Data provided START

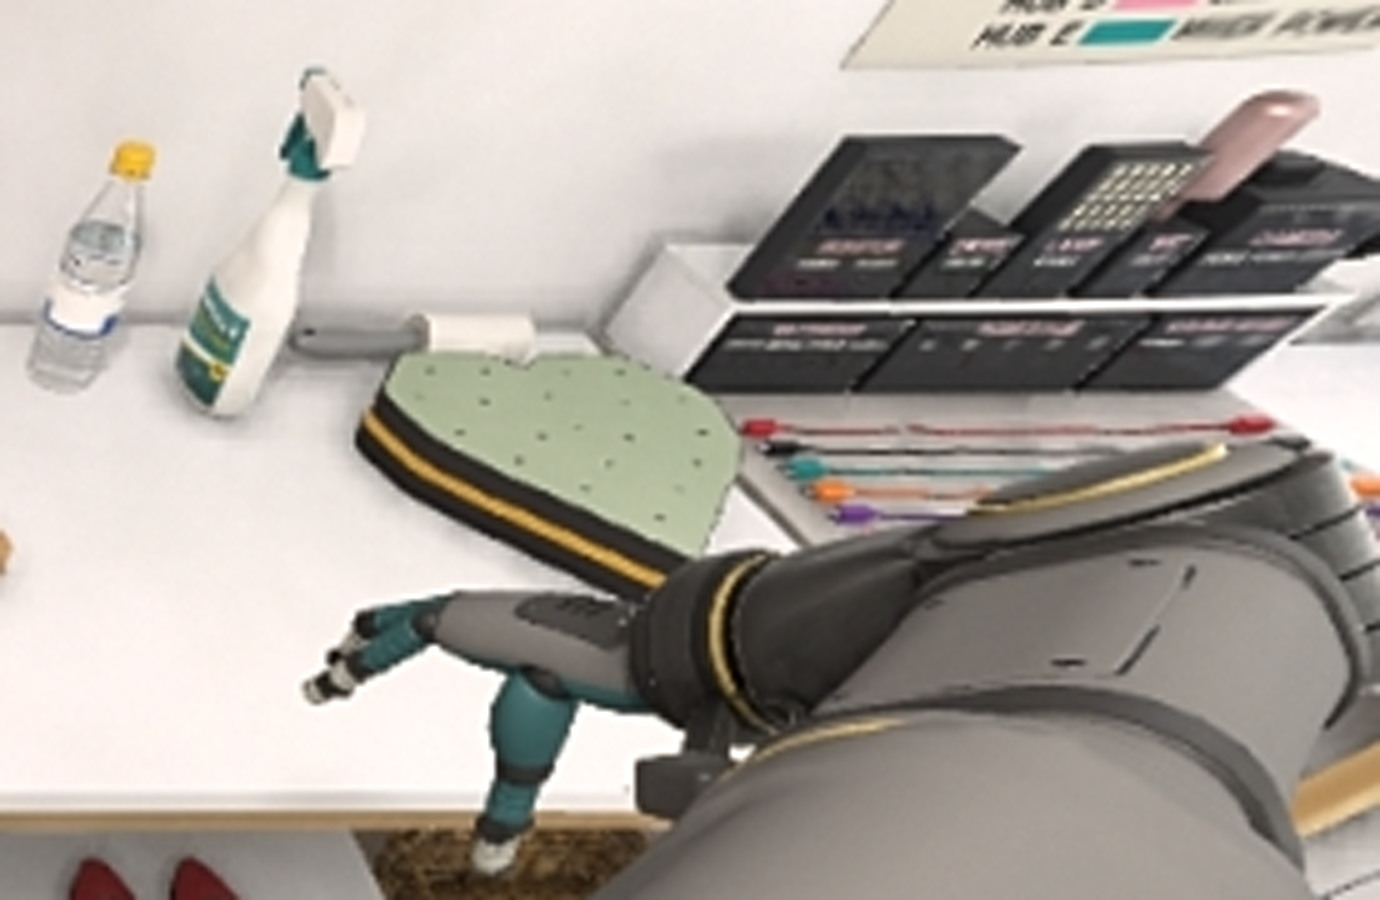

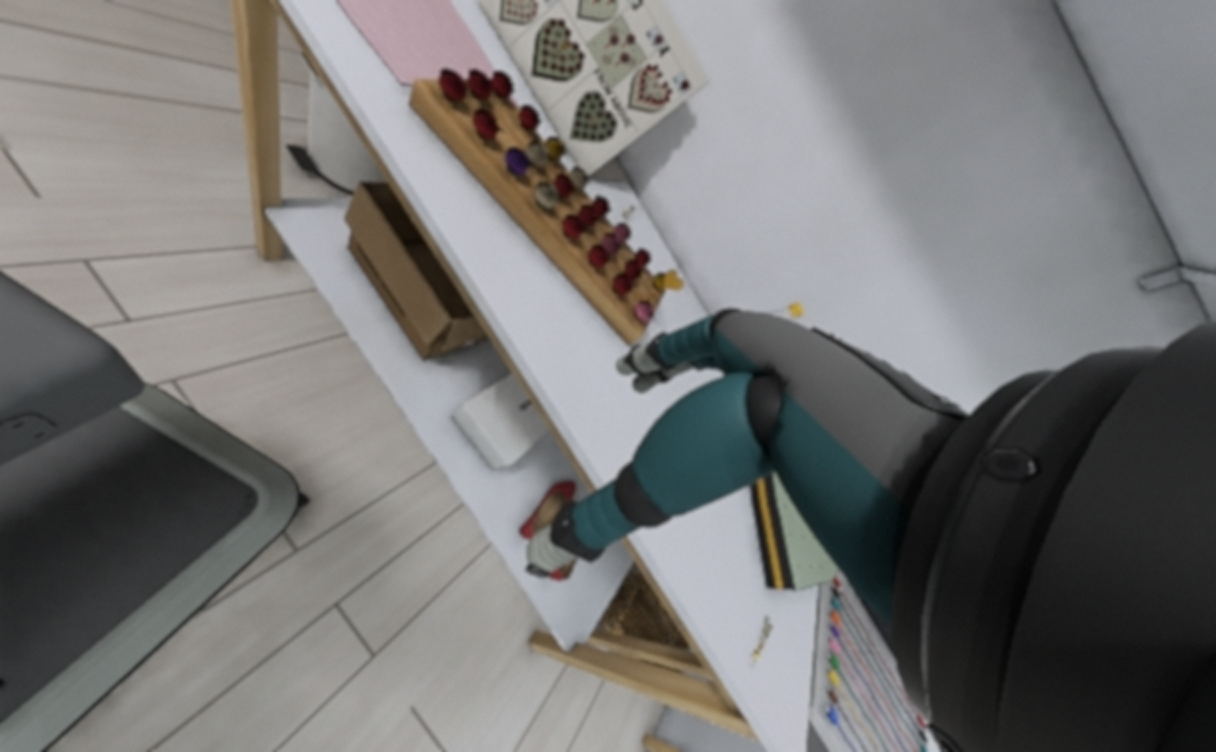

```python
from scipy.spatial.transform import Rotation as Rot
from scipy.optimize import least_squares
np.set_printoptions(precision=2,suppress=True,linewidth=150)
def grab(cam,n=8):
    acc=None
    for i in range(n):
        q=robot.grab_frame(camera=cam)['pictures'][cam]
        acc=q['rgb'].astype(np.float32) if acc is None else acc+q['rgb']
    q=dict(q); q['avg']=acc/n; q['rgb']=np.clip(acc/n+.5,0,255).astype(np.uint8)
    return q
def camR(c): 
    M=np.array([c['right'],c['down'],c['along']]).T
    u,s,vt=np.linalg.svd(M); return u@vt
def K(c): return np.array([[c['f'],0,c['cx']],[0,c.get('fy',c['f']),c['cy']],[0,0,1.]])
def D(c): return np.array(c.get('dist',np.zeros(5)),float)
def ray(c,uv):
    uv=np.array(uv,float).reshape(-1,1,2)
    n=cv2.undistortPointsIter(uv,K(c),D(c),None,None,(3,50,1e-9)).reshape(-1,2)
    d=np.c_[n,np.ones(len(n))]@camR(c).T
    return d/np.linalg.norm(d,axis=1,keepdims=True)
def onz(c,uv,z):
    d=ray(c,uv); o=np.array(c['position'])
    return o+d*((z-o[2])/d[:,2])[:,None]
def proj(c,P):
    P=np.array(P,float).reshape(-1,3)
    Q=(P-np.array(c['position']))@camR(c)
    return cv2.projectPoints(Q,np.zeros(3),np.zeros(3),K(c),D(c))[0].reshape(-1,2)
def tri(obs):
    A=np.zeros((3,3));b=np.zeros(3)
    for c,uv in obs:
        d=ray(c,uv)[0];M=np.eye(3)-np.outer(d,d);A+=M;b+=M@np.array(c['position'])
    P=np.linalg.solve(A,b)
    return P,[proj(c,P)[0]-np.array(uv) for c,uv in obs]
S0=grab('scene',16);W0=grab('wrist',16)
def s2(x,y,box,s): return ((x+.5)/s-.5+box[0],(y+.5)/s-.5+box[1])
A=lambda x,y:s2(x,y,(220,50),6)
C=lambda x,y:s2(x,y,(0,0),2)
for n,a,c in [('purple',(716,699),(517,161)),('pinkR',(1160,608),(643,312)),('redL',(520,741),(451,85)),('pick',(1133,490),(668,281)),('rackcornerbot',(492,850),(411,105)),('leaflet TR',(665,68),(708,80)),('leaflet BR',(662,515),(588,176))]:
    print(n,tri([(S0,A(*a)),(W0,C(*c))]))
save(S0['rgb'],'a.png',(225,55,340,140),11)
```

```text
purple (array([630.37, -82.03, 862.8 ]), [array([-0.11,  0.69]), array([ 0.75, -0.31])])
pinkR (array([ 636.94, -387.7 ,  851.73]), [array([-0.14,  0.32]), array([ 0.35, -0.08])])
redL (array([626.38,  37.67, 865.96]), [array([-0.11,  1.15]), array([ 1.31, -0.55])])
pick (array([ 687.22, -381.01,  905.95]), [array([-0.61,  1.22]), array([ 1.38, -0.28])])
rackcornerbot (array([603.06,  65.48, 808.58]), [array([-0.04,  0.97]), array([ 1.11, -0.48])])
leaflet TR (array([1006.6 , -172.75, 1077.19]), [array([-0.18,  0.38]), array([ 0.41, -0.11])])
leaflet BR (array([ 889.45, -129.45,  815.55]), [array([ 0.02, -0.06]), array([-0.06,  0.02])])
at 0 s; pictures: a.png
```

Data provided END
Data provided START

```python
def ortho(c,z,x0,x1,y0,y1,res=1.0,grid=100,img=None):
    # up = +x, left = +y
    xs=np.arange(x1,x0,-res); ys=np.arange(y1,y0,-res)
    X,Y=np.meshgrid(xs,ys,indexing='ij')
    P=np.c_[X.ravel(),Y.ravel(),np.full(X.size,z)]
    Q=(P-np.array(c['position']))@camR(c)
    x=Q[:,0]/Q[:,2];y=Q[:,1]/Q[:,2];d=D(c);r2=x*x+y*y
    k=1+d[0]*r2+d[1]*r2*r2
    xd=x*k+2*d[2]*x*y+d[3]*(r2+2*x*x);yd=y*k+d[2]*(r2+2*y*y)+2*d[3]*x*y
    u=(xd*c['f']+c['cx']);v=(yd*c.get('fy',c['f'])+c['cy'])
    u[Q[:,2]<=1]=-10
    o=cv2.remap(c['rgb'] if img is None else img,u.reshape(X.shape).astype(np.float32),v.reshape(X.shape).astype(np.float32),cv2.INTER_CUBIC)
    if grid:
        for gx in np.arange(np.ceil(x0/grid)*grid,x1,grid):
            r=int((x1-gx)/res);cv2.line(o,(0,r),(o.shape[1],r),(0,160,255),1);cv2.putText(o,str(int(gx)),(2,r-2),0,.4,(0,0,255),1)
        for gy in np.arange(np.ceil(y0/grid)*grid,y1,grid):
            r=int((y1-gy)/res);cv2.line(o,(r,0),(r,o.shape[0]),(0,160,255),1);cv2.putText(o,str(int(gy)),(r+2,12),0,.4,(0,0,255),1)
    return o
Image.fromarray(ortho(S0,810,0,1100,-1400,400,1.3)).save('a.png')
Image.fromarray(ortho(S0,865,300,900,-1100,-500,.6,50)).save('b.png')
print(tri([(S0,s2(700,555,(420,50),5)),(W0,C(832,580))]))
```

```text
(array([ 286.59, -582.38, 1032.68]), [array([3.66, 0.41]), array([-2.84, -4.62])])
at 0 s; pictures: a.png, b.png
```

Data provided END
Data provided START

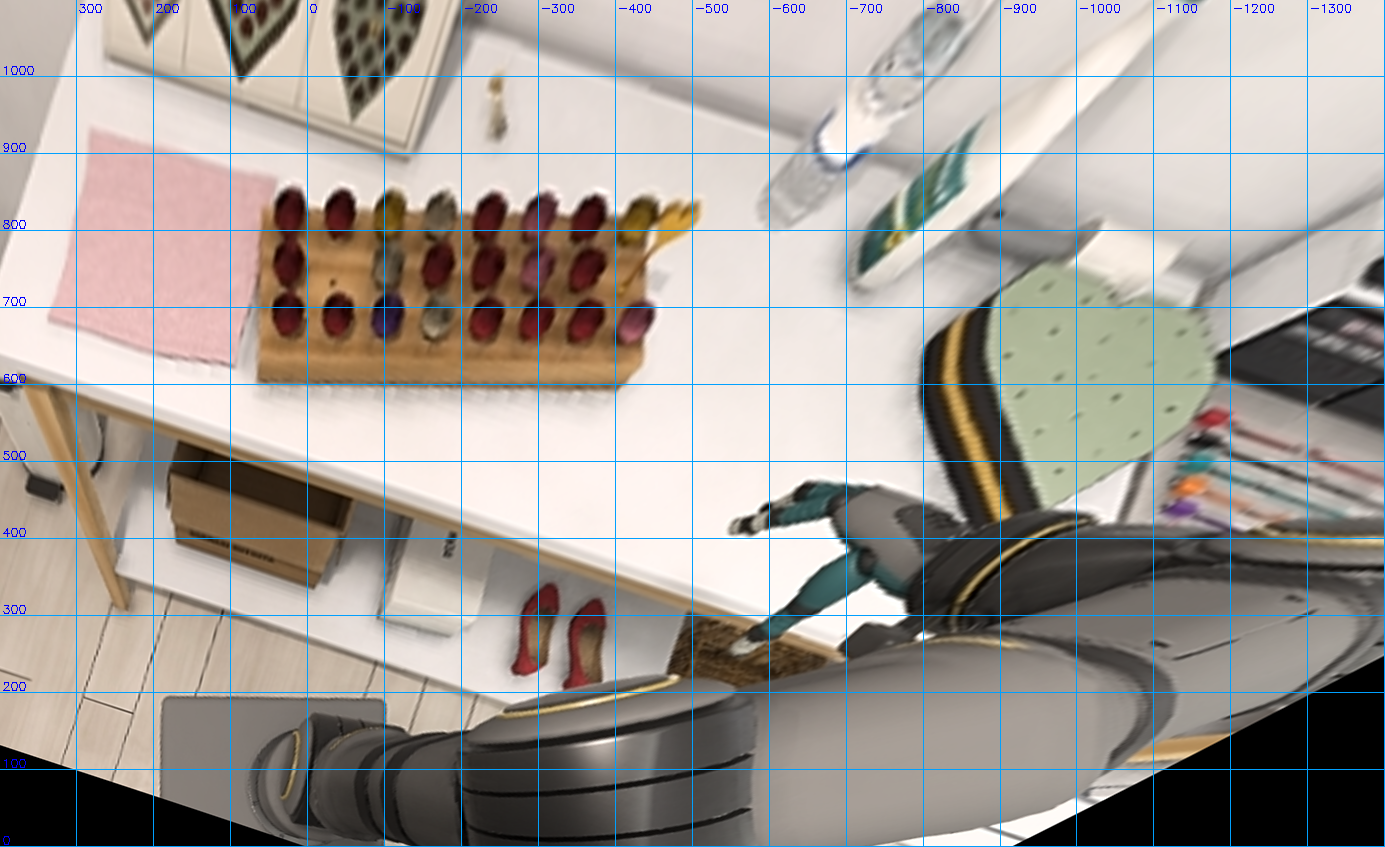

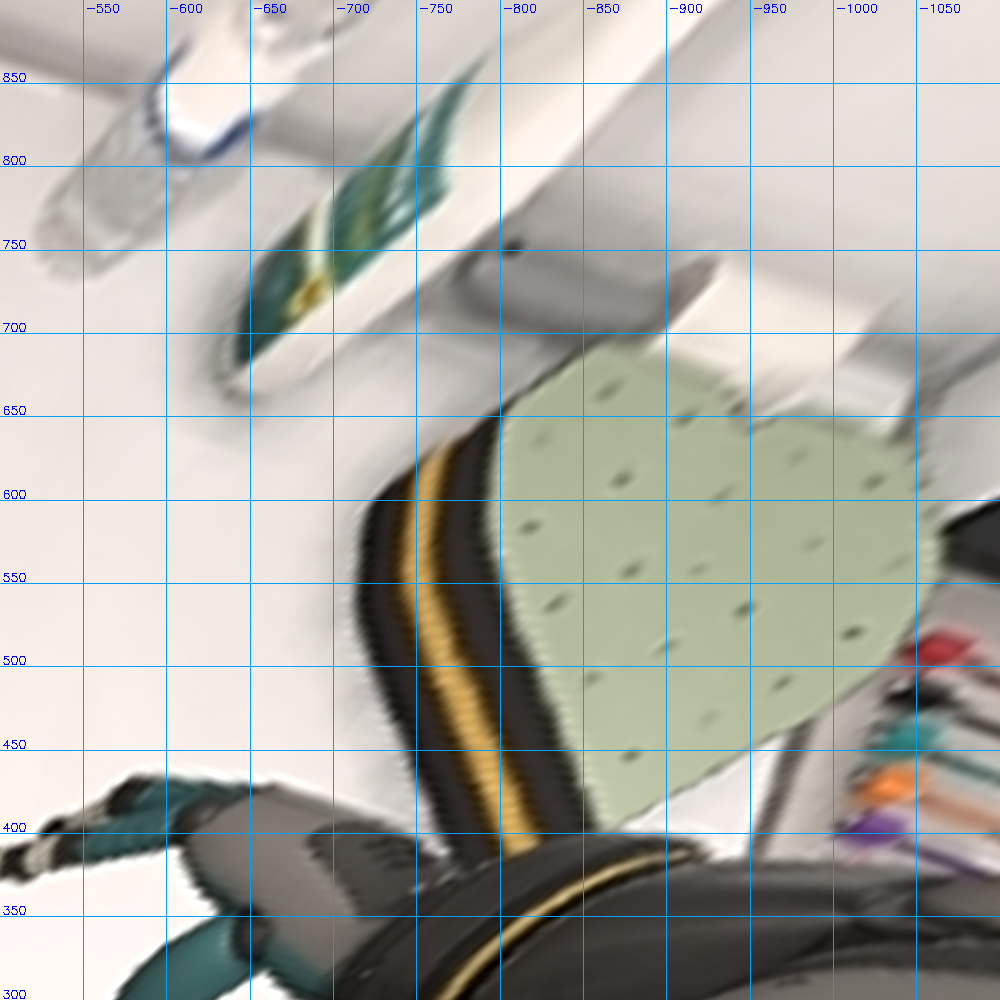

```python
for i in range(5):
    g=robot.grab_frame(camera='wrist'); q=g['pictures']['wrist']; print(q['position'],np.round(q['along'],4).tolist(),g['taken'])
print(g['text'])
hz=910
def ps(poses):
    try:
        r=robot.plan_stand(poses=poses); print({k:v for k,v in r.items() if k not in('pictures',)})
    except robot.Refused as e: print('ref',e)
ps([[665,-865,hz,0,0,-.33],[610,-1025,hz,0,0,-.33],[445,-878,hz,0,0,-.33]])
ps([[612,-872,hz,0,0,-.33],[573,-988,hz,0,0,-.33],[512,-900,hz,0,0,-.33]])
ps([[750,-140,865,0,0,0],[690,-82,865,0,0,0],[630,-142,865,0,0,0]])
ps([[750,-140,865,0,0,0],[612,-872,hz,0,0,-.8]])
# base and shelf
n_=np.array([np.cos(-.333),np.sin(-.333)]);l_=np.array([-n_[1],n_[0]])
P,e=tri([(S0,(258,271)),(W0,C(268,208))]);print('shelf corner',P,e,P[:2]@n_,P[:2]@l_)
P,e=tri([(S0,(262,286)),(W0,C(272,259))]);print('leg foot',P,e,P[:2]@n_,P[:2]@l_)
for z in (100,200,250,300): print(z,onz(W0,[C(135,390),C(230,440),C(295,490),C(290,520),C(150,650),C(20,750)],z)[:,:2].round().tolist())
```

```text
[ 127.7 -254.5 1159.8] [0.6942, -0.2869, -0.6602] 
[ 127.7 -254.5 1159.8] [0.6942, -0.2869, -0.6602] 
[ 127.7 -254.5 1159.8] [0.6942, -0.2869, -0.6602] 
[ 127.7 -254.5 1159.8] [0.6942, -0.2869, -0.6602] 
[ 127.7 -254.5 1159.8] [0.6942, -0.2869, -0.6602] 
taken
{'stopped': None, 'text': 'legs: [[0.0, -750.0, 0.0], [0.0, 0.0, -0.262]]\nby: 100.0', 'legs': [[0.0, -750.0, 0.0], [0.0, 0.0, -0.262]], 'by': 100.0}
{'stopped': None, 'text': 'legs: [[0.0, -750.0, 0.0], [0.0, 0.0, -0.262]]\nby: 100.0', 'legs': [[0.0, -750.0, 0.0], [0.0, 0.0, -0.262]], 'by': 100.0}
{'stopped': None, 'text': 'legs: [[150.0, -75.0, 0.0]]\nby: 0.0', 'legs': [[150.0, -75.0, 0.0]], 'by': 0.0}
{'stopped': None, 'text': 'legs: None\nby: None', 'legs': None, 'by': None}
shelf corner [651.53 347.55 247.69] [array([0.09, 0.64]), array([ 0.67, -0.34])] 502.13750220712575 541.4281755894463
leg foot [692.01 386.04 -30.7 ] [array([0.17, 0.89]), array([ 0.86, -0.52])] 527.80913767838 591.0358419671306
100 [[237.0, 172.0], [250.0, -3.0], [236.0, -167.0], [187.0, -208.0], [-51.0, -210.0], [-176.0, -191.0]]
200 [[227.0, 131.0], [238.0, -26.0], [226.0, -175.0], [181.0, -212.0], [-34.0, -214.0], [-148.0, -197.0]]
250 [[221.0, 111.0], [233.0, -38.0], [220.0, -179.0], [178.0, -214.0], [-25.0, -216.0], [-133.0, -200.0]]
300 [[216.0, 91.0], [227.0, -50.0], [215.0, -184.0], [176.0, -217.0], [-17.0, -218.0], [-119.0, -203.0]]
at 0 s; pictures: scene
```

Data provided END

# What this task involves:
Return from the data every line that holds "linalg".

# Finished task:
    u,s,vt=np.linalg.svd(M); return u@vt
    return d/np.linalg.norm(d,axis=1,keepdims=True)
    P=np.linalg.solve(A,b)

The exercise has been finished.